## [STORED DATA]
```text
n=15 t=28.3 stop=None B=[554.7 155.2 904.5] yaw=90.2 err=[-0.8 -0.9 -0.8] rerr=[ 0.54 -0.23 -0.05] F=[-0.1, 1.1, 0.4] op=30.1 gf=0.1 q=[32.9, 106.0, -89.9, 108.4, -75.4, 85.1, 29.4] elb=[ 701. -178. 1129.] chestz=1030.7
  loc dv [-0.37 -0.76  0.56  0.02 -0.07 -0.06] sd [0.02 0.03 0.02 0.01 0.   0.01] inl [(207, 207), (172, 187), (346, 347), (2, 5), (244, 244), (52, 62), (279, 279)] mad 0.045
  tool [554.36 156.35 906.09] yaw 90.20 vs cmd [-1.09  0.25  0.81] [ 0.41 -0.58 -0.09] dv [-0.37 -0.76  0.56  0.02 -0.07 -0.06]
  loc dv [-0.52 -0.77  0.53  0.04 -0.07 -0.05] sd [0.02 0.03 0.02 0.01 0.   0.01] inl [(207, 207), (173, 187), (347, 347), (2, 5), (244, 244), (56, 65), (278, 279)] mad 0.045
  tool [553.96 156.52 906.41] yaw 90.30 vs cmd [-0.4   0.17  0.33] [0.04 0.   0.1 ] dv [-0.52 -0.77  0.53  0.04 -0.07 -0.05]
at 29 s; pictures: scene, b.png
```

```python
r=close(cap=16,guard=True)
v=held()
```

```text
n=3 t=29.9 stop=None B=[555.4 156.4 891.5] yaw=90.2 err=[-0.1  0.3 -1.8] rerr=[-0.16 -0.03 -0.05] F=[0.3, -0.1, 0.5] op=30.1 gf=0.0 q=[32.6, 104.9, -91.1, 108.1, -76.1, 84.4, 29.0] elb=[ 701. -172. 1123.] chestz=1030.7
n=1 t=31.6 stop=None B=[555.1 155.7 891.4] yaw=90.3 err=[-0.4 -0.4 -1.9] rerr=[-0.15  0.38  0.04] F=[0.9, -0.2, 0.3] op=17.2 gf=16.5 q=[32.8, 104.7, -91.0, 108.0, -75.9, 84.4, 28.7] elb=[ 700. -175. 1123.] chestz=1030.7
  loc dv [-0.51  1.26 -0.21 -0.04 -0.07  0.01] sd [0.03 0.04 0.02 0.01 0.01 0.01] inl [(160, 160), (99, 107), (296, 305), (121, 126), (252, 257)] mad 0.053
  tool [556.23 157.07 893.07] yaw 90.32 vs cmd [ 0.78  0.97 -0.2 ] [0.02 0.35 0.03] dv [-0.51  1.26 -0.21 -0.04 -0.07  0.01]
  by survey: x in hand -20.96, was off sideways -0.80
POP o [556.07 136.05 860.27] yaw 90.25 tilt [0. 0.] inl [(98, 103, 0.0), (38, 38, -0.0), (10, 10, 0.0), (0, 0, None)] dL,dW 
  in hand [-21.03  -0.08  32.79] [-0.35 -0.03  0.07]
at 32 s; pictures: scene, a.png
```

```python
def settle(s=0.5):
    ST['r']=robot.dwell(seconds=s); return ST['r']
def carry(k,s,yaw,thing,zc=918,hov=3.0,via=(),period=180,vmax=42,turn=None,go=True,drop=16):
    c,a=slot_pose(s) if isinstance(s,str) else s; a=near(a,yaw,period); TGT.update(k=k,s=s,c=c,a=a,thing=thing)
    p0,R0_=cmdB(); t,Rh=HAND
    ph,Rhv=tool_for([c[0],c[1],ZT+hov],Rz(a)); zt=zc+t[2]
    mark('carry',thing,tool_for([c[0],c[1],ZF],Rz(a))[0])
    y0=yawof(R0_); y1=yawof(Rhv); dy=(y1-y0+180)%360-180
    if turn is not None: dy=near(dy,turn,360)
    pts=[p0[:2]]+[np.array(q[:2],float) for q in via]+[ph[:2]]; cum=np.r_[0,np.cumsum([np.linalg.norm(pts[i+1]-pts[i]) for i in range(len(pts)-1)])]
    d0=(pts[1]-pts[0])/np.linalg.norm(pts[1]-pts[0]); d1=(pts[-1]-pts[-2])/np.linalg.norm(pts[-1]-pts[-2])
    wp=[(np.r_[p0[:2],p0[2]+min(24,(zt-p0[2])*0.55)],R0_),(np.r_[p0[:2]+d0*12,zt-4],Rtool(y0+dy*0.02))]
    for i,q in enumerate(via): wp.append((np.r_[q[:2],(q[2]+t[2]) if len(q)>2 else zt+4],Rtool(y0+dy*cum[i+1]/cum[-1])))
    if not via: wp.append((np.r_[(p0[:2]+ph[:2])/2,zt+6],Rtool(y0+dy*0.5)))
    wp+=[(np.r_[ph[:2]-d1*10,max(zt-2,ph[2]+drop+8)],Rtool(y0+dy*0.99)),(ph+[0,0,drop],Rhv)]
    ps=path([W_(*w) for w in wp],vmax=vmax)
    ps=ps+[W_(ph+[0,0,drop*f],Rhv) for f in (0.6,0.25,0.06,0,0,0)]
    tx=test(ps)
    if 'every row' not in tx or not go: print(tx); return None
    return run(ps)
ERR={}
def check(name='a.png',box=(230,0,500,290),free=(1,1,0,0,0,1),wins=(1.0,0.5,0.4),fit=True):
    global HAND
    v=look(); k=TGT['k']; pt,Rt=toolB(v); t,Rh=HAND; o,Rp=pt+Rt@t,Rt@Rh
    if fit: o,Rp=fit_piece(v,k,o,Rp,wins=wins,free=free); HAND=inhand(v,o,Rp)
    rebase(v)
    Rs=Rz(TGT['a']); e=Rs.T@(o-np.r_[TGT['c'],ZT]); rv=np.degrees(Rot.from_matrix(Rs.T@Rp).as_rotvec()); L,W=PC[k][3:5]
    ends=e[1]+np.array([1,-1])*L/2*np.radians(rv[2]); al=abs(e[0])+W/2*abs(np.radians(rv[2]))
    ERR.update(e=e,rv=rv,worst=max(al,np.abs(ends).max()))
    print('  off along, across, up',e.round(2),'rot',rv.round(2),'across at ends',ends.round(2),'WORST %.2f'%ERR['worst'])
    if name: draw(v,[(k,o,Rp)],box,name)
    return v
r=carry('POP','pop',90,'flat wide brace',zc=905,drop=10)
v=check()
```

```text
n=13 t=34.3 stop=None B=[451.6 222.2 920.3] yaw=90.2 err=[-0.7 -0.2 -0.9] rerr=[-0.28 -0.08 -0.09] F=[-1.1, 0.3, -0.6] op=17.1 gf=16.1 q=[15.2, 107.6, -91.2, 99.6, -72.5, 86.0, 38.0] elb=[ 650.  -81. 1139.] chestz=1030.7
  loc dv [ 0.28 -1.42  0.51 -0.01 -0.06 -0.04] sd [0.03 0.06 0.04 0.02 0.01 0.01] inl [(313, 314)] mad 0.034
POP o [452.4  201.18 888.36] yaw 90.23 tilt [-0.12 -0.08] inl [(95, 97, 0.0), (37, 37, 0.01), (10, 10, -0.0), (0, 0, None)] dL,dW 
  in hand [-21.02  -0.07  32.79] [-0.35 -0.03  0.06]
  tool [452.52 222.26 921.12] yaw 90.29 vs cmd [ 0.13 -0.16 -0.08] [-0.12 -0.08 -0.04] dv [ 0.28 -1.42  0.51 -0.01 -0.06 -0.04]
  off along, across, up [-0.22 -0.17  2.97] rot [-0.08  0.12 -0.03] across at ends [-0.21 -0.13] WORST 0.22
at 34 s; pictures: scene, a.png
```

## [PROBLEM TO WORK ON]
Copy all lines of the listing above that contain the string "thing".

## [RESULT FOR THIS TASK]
def carry(k,s,yaw,thing,zc=918,hov=3.0,via=(),period=180,vmax=42,turn=None,go=True,drop=16):
    c,a=slot_pose(s) if isinstance(s,str) else s; a=near(a,yaw,period); TGT.update(k=k,s=s,c=c,a=a,thing=thing)
    mark('carry',thing,tool_for([c[0],c[1],ZF],Rz(a))[0])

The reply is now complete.